Marcel Winatschek

Still Better Than Anything The Walking Dead Attempted

The later seasons of Game of Thrones weren’t the show it used to be. The writing had gotten faster, looser, more interested in spectacle than in the slow-burn consequence that made the early seasons genuinely great. You felt it in the dialogue, in the way plot points that once would have taken a full season to develop now resolved themselves inside a single episode. But even at its most frantic and fan-service-y, it was still better television than almost anything else on at the time. Which, yes, is partly a condemnation of the competition—The Walking Dead had long since eaten itself alive by then.

The Season 7 trailer had all the expected pieces in their expected positions: Daenerys finally arriving in Westeros after six seasons of continent-hopping, Jon Snow bracing for the White Walker army, Arya somewhere deep in a blood rage. The chess board reshuffled again. The trailer did what Game of Thrones trailers always did—communicated scale, accumulated weight, the sense that years of setup were finally paying out—without actually showing anything you could spoil.
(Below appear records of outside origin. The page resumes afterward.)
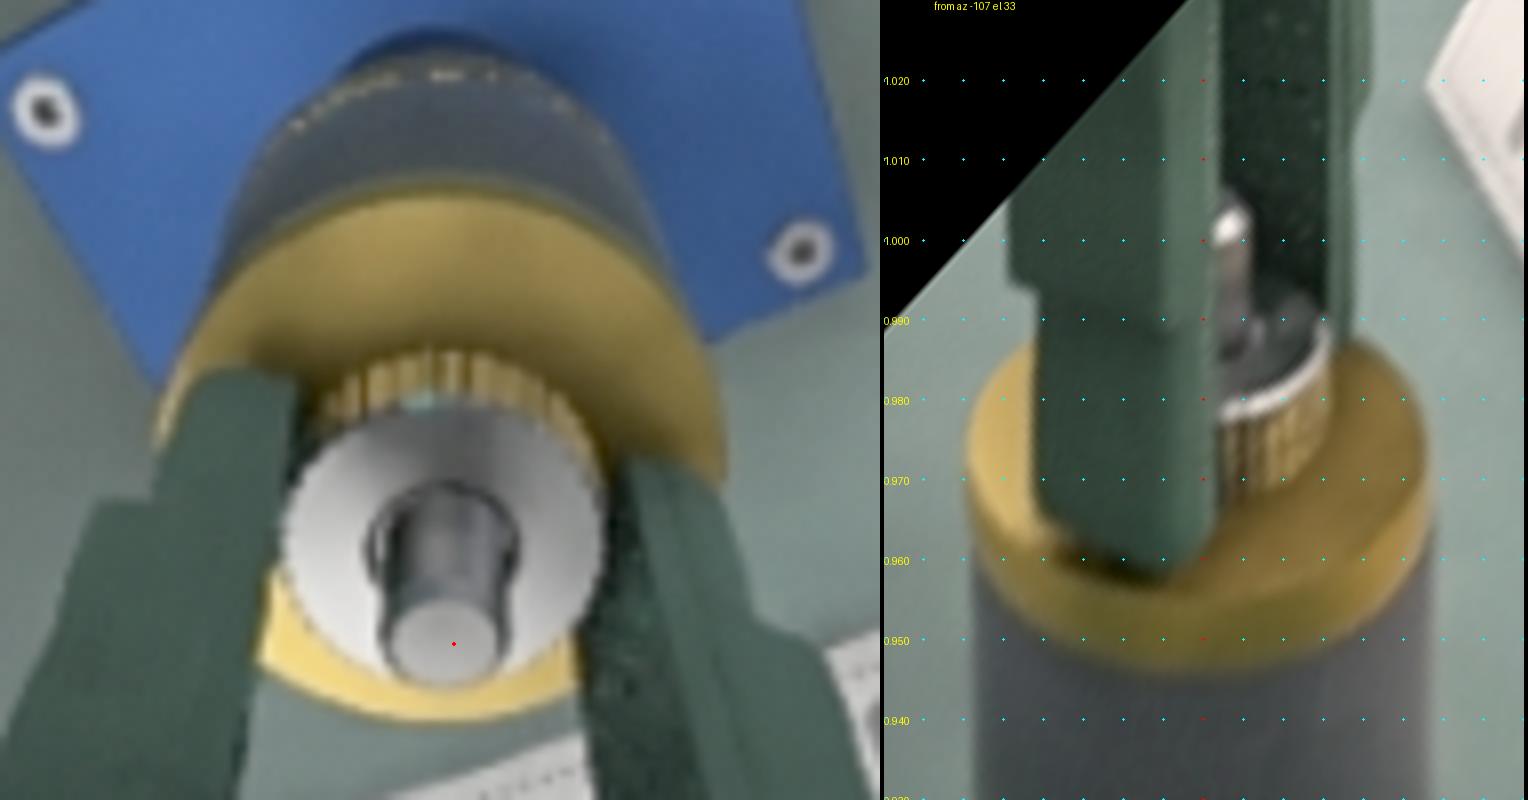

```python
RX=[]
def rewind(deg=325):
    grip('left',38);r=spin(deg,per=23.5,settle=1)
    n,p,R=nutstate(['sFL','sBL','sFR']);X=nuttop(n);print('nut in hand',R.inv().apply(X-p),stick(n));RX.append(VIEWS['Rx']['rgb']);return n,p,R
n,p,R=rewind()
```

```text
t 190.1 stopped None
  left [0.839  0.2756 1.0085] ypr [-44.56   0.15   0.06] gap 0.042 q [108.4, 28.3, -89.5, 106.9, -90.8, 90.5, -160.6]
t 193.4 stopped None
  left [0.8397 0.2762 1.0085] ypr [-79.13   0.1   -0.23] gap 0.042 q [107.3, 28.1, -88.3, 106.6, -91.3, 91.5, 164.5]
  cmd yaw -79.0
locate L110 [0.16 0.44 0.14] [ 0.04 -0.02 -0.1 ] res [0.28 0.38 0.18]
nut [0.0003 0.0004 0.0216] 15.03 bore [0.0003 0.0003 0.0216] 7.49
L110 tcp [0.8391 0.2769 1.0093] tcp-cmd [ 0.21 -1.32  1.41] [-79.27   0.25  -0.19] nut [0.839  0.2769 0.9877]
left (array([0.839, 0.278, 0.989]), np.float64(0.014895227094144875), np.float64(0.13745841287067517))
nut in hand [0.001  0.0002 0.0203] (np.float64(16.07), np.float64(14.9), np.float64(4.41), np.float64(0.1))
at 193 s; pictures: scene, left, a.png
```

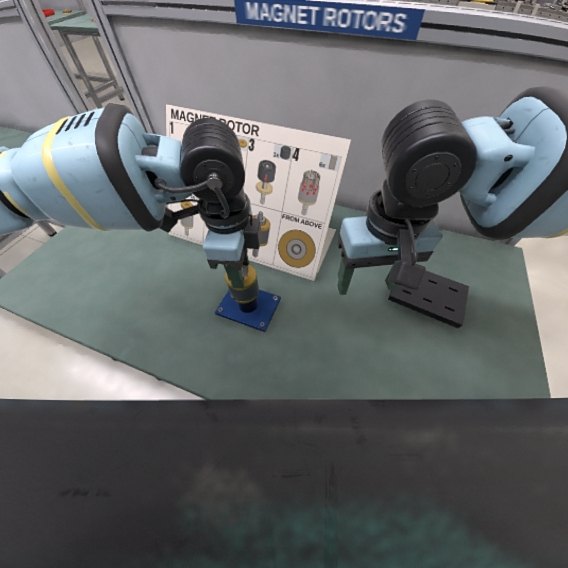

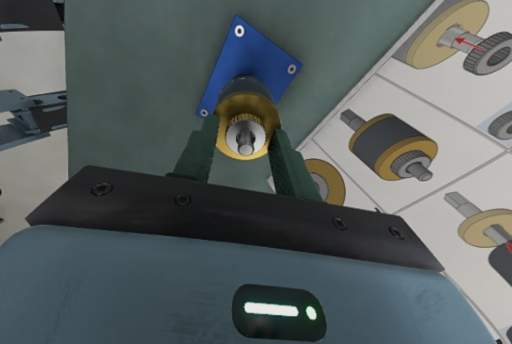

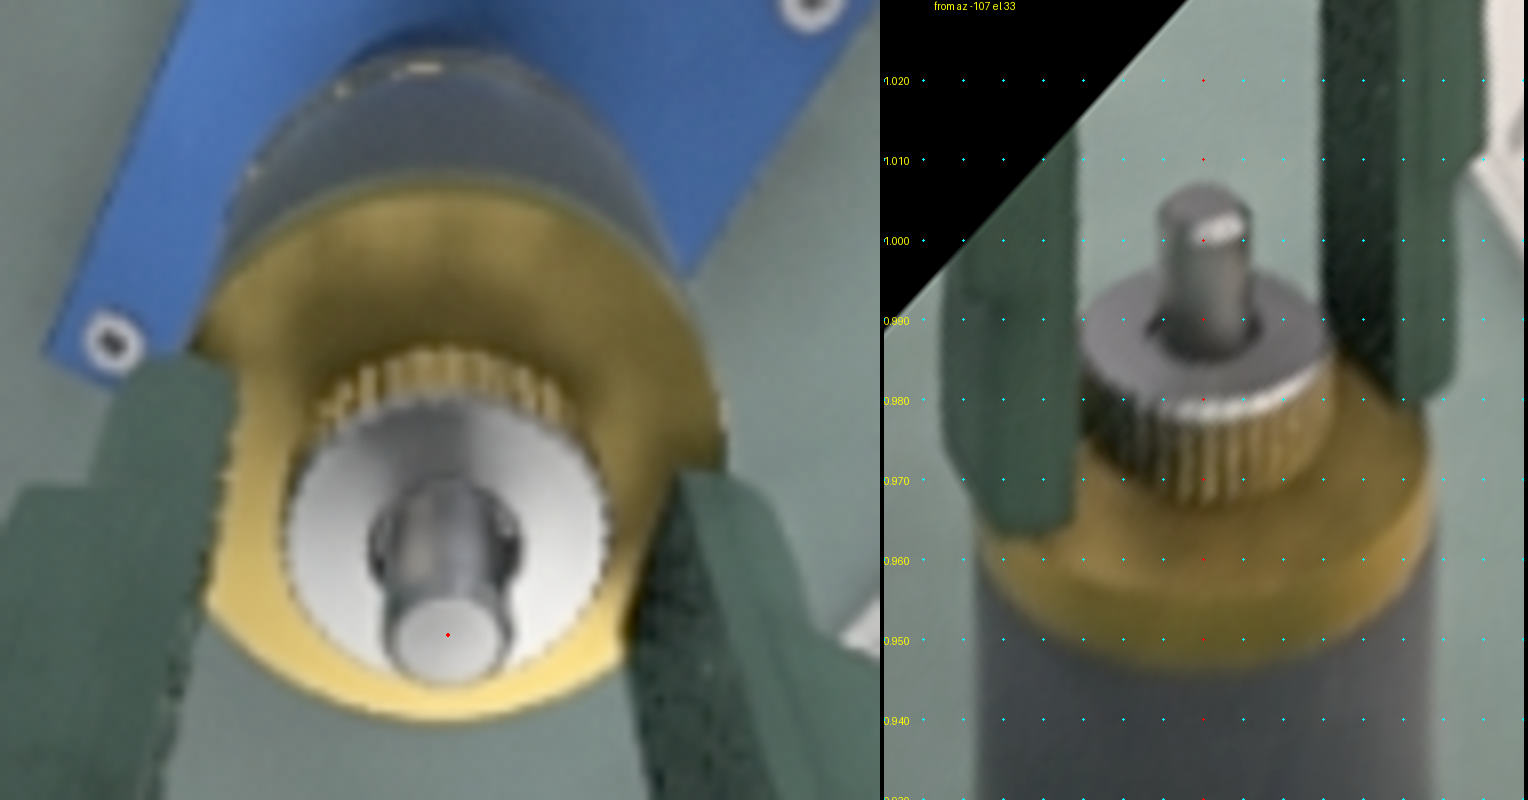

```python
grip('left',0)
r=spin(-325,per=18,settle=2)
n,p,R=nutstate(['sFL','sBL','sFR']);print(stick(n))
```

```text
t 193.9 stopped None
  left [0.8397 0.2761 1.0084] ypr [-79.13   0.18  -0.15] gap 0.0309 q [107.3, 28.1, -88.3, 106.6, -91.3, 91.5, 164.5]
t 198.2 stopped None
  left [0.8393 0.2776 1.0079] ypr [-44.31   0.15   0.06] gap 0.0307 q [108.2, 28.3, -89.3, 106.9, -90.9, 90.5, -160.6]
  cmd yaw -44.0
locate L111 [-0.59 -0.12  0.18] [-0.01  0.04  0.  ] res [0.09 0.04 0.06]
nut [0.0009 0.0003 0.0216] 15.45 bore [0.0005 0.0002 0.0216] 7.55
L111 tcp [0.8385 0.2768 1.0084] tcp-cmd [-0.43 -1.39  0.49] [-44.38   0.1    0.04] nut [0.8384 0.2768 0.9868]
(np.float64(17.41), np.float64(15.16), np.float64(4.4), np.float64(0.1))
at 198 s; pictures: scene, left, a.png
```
I remember watching it and feeling that specific mix of anticipation and preemptive disappointment the show had trained into me by that point. The dragons would look incredible. The set pieces would be enormous. Whether the writing would hold up the architecture was less certain. As it turned out, the architecture wobbled considerably across Season 7—but there were still moments that reminded me exactly why I’d ever cared this much in the first place. Which might be the most honest thing you can say about a show in decline: it could still, occasionally, reach back and grab you.